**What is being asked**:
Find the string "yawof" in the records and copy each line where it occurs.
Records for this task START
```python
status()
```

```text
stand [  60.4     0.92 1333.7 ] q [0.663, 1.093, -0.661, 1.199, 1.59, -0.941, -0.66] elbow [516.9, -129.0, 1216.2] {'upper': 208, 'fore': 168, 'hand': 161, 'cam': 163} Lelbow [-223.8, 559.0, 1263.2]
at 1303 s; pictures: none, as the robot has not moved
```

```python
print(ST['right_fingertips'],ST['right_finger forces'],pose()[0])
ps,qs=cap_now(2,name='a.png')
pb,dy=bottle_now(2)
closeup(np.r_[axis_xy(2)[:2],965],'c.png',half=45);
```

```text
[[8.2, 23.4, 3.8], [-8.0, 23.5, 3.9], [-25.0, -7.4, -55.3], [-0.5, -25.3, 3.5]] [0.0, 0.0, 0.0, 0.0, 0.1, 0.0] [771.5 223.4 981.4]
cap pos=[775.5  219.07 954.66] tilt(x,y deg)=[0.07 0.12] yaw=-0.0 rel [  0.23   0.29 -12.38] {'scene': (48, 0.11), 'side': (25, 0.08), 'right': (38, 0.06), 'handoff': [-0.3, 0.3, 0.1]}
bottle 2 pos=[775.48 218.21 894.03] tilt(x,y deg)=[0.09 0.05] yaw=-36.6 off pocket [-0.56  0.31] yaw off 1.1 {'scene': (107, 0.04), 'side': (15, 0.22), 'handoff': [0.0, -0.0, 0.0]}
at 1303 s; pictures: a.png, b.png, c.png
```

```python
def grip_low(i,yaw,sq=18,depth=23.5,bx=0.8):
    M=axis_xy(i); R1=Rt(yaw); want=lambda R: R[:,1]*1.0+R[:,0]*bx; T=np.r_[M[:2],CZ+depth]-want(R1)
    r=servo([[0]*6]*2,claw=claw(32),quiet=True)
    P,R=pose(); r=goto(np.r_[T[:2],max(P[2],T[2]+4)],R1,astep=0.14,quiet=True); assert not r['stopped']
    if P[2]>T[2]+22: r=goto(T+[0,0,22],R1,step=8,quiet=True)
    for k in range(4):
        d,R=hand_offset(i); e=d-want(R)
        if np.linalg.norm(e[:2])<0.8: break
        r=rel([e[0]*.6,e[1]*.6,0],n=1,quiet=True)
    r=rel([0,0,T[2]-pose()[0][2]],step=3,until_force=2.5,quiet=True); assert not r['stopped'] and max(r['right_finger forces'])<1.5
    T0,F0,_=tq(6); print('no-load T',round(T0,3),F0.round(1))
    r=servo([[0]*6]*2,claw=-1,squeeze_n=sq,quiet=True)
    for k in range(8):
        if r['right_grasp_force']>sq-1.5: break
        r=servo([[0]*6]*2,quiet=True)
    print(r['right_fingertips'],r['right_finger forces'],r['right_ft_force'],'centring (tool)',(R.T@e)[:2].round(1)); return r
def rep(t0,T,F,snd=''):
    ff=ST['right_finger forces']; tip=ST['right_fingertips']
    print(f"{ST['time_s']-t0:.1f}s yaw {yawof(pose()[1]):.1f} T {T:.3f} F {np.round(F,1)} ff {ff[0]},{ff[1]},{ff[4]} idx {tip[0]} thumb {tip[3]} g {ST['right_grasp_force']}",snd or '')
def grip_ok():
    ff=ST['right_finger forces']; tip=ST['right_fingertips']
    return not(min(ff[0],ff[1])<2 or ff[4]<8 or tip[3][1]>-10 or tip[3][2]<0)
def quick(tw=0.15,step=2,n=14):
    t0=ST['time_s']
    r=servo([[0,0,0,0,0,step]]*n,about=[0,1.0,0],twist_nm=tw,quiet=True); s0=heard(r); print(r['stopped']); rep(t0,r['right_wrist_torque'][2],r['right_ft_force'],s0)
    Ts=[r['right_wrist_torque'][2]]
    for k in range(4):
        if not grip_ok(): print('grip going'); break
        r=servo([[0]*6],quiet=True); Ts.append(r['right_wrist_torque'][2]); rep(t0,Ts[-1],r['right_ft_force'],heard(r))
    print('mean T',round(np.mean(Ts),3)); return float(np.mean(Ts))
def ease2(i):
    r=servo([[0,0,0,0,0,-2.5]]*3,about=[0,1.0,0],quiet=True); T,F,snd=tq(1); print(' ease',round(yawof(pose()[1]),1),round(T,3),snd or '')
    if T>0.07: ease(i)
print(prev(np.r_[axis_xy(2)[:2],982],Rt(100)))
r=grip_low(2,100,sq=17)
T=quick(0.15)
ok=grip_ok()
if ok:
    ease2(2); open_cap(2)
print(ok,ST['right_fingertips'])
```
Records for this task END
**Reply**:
    print(f"{ST['time_s']-t0:.1f}s yaw {yawof(pose()[1]):.1f} T {T:.3f} F {np.round(F,1)} ff {ff[0]},{ff[1]},{ff[4]} idx {tip[0]} thumb {tip[3]} g {ST['right_grasp_force']}",snd or '')
    r=servo([[0,0,0,0,0,-2.5]]*3,about=[0,1.0,0],quiet=True); T,F,snd=tq(1); print(' ease',round(yawof(pose()[1]),1),round(T,3),snd or '')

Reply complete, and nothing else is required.